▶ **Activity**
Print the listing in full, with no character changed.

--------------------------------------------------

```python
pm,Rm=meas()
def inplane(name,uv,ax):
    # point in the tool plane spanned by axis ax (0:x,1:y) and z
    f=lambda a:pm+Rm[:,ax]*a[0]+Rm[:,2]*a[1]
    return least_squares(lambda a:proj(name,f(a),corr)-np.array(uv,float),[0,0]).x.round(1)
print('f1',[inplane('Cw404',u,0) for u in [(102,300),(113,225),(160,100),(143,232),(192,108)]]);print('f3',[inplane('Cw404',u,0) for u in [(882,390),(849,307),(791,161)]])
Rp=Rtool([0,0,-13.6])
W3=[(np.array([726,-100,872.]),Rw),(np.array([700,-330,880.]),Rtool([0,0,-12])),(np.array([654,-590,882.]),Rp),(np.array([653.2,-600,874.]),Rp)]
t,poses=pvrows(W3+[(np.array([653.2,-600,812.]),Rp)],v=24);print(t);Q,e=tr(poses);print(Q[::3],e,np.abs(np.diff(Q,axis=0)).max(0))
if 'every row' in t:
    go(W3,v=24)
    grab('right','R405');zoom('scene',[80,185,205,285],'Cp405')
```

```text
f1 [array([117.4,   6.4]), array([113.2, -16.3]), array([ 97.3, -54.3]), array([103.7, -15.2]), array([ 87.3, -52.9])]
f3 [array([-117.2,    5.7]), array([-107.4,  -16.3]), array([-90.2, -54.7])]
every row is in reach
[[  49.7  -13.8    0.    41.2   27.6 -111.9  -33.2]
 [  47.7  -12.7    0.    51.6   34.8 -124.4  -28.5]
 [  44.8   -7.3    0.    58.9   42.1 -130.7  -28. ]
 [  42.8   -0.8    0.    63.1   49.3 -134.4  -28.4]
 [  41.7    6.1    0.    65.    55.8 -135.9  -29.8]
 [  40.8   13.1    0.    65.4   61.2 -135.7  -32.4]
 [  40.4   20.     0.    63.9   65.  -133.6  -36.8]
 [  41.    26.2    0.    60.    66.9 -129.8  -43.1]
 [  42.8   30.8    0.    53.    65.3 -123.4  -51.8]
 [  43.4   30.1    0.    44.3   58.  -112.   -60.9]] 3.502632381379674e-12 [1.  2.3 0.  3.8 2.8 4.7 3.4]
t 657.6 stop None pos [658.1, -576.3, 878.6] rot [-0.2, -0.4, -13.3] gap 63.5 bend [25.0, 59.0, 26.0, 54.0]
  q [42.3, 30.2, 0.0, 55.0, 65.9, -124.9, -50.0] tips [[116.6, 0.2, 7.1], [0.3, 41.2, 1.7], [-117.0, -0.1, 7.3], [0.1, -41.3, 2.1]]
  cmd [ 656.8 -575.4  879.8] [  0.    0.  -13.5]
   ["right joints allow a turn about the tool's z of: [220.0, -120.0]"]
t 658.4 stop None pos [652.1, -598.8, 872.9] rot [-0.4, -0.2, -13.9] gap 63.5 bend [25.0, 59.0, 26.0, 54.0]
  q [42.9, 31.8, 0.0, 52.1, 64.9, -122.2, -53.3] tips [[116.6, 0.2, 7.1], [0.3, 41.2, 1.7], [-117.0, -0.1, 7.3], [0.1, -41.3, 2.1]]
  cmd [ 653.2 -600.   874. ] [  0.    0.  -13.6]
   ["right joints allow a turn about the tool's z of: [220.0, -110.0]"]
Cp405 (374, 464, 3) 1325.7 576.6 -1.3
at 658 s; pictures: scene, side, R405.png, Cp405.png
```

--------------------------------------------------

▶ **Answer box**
```python
pm,Rm=meas()
def inplane(name,uv,ax):
    # point in the tool plane spanned by axis ax (0:x,1:y) and z
    f=lambda a:pm+Rm[:,ax]*a[0]+Rm[:,2]*a[1]
    return least_squares(lambda a:proj(name,f(a),corr)-np.array(uv,float),[0,0]).x.round(1)
print('f1',[inplane('Cw404',u,0) for u in [(102,300),(113,225),(160,100),(143,232),(192,108)]]);print('f3',[inplane('Cw404',u,0) for u in [(882,390),(849,307),(791,161)]])
Rp=Rtool([0,0,-13.6])
W3=[(np.array([726,-100,872.]),Rw),(np.array([700,-330,880.]),Rtool([0,0,-12])),(np.array([654,-590,882.]),Rp),(np.array([653.2,-600,874.]),Rp)]
t,poses=pvrows(W3+[(np.array([653.2,-600,812.]),Rp)],v=24);print(t);Q,e=tr(poses);print(Q[::3],e,np.abs(np.diff(Q,axis=0)).max(0))
if 'every row' in t:
    go(W3,v=24)
    grab('right','R405');zoom('scene',[80,185,205,285],'Cp405')
```

```text
f1 [array([117.4,   6.4]), array([113.2, -16.3]), array([ 97.3, -54.3]), array([103.7, -15.2]), array([ 87.3, -52.9])]
f3 [array([-117.2,    5.7]), array([-107.4,  -16.3]), array([-90.2, -54.7])]
every row is in reach
[[  49.7  -13.8    0.    41.2   27.6 -111.9  -33.2]
 [  47.7  -12.7    0.    51.6   34.8 -124.4  -28.5]
 [  44.8   -7.3    0.    58.9   42.1 -130.7  -28. ]
 [  42.8   -0.8    0.    63.1   49.3 -134.4  -28.4]
 [  41.7    6.1    0.    65.    55.8 -135.9  -29.8]
 [  40.8   13.1    0.    65.4   61.2 -135.7  -32.4]
 [  40.4   20.     0.    63.9   65.  -133.6  -36.8]
 [  41.    26.2    0.    60.    66.9 -129.8  -43.1]
 [  42.8   30.8    0.    53.    65.3 -123.4  -51.8]
 [  43.4   30.1    0.    44.3   58.  -112.   -60.9]] 3.502632381379674e-12 [1.  2.3 0.  3.8 2.8 4.7 3.4]
t 657.6 stop None pos [658.1, -576.3, 878.6] rot [-0.2, -0.4, -13.3] gap 63.5 bend [25.0, 59.0, 26.0, 54.0]
  q [42.3, 30.2, 0.0, 55.0, 65.9, -124.9, -50.0] tips [[116.6, 0.2, 7.1], [0.3, 41.2, 1.7], [-117.0, -0.1, 7.3], [0.1, -41.3, 2.1]]
  cmd [ 656.8 -575.4  879.8] [  0.    0.  -13.5]
   ["right joints allow a turn about the tool's z of: [220.0, -120.0]"]
t 658.4 stop None pos [652.1, -598.8, 872.9] rot [-0.4, -0.2, -13.9] gap 63.5 bend [25.0, 59.0, 26.0, 54.0]
  q [42.9, 31.8, 0.0, 52.1, 64.9, -122.2, -53.3] tips [[116.6, 0.2, 7.1], [0.3, 41.2, 1.7], [-117.0, -0.1, 7.3], [0.1, -41.3, 2.1]]
  cmd [ 653.2 -600.   874. ] [  0.    0.  -13.6]
   ["right joints allow a turn about the tool's z of: [220.0, -110.0]"]
Cp405 (374, 464, 3) 1325.7 576.6 -1.3
at 658 s; pictures: scene, side, R405.png, Cp405.png
```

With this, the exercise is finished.